他抬起手,盯著手背上那一小條白色的針后貼看了好一會兒,這才無奈地嘆了口氣:“不逼姐姐一把,你大概永遠不會拿我當男人看了。”
仗義相幫是真,但毫無還手之力卻是假。
他知道喬懷思今晚和那個叫方若若的女大學生約好了,但他并不樂意見著她再和這些岳陟的舊情人繼續糾纏下去。
那個叫余露的女人在她身上折騰出來的痕跡已經足夠讓他怒火中燒,更不談方若若今天已經占用了她一整天的時間。
他嫉妒得要命。
哪怕晚上他能在她毫無意識地情況下與她肆無忌憚地親密,但在她意識清醒時,他卻永遠只能當她半路認回的弟弟。
未成年的,孩子。
他可以憑借弟弟的身份順利侵入她的生活,但想要進一步侵入她的心,他需要讓她意識到,他是一個男人,一個貨真價實的男人。

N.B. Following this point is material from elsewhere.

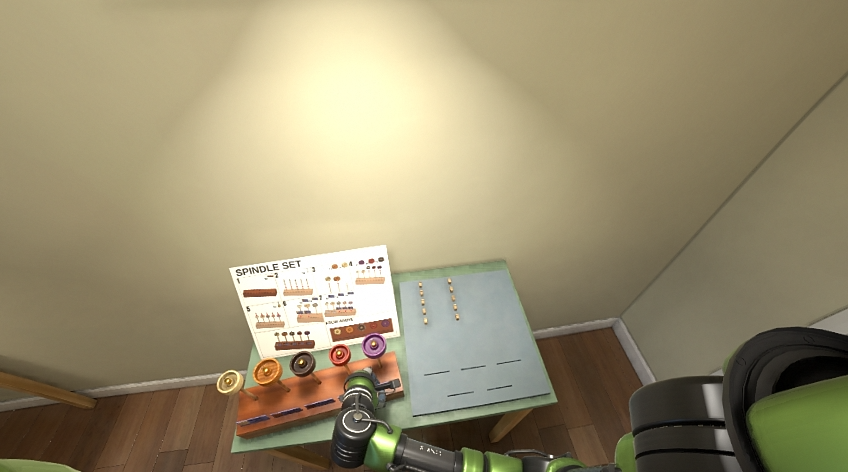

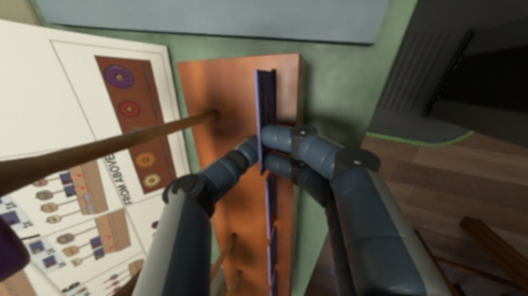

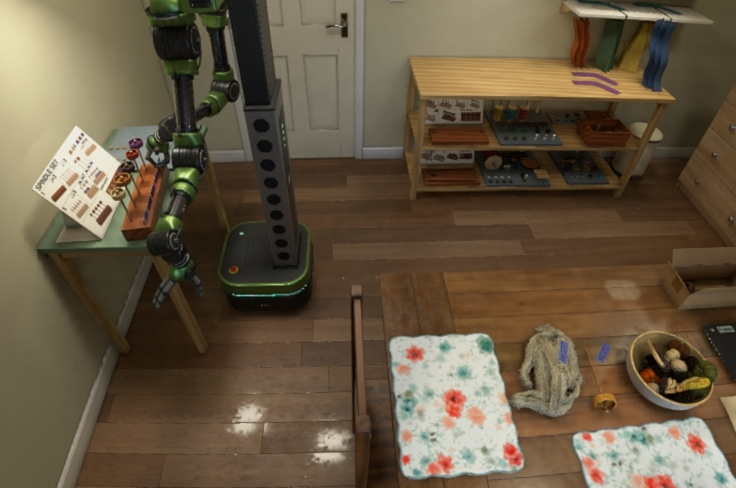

但他沒有想到的是她見到他身體時會是這樣一種奇怪的反應。
喬晤語盯著監控畫面中喬懷思臉上的無所適從以及通紅一片的耳朵,心中的猜想逐漸變得篤定。
不該是這樣。
他捂住臉,低笑出聲,被屏幕光線照亮的雙眼中涌動著翻騰的喜悅:“所以,我才是姐姐的第一個男人?”

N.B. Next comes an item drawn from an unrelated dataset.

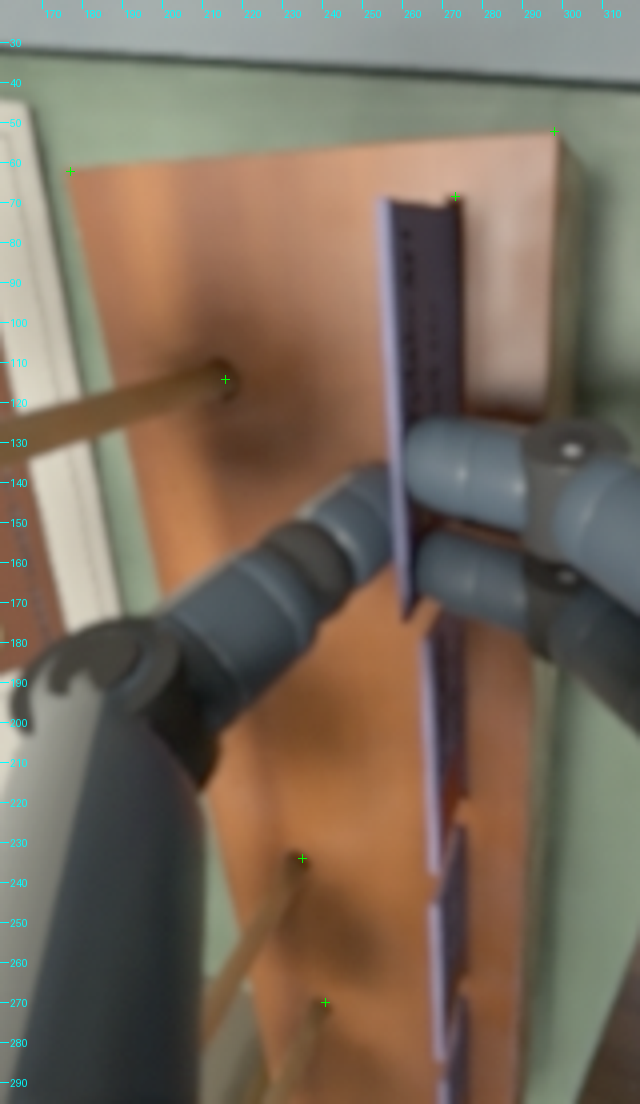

他像是被天降的餡餅砸得暈頭轉向的幸運兒,渾身血液都恨不得燃燒起來。
他并不在意喬懷思過往有多少情史,男人也好,女人也罷,他只要最后的贏家是自己就心滿意足。但,如果當真如他猜想,他簡直要樂瘋了。
他已經迫不及待想要去和姐姐分享他的喜悅了。
……
喬懷思感覺自己像被困在某個熱得發燙的柔軟牢籠,綁縛感讓她有些呼吸困難。
她張開嘴,希望借此來幫助自己呼吸順暢,某個柔軟的東西卻像蛇一樣侵入了自己的嘴里,濕熱靈活地挑動著她因為困頓而反應遲緩的舌頭,攪得她嘴里不斷地分泌出唾液。

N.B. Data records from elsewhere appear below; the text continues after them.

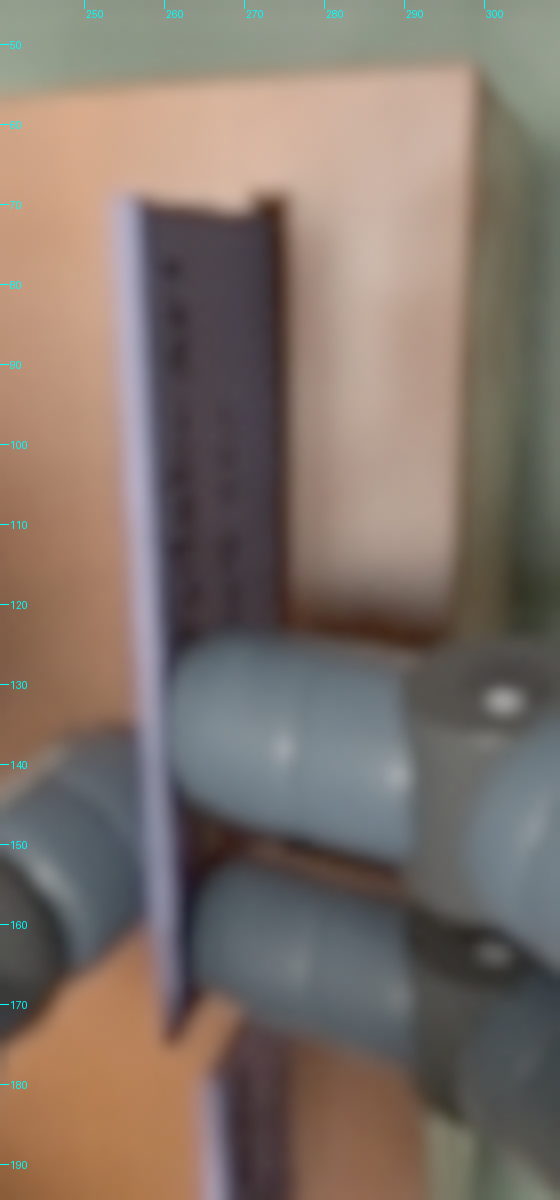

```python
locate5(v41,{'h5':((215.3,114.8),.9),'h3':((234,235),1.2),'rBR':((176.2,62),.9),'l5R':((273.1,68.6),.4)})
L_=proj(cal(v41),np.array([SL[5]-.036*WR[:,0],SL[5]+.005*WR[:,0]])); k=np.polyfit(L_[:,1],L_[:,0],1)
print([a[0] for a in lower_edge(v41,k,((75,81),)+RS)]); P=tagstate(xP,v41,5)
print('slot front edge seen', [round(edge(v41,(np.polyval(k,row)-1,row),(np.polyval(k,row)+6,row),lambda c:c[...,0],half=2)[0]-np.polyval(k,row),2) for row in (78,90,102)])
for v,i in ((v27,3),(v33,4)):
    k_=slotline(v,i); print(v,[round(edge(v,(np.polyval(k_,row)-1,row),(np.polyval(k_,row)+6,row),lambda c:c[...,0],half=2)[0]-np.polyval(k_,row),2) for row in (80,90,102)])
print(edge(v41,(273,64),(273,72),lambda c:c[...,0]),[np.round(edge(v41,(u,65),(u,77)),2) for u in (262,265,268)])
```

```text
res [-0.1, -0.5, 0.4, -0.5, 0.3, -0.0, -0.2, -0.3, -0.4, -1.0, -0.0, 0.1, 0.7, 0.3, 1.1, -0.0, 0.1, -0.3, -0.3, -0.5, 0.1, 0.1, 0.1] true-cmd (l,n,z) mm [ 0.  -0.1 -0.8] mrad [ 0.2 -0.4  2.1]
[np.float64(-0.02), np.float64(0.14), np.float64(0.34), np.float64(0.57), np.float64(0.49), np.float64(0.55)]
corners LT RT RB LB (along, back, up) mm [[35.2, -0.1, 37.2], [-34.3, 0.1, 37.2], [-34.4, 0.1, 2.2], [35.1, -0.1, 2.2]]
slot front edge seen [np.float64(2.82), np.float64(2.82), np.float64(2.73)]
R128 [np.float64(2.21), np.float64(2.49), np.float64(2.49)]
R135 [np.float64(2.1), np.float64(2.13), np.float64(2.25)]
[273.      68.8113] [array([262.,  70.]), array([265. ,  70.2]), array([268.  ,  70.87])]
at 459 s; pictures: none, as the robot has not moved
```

她甚至能夠感覺到過多的唾液就要沿著唇角淌下,她下意識閉上了嘴,也含住了還在她嘴里作祟的濕熱柔軟。
入侵者好像被嚇住了,乖乖伏著不再動彈,她吞咽了嘴里充盈的唾液,被擠壓的入侵者又蛇一樣地溜了出去。
終于清靜了。
但綁縛感卻越發強烈。
她像是被貼到一處墻壁,只是這墻壁是軟的、熱的,有種讓她安心的氣息。
細微的癢意從耳后和腰間同步蔓延開來,她的耳朵被裹進某處濕熱空間,那根剛剛被她從嘴里驅逐出去的柔軟又開始試圖游進她的耳朵里。
她皺了皺眉,搖了搖頭想要擺脫這怪異的癢,卻完全沒有辦法。
更過分的是貼著腰間下行的那股癢意,它一路順著她大腿來到膝蓋。她隱約感覺到身上被剝掉了什么,而膝蓋已經被人抬高搭到了某處。
這種莫名熟悉的感覺是什么?
貼在她腿心嫩肉摩挲的滾燙是什么?
它一次次地碾開那兩片捍衛秘道的花瓣,不規則的凸起擦著她脆弱的蕊珠,緩慢地喚醒著她身體里與它相熟的熱意。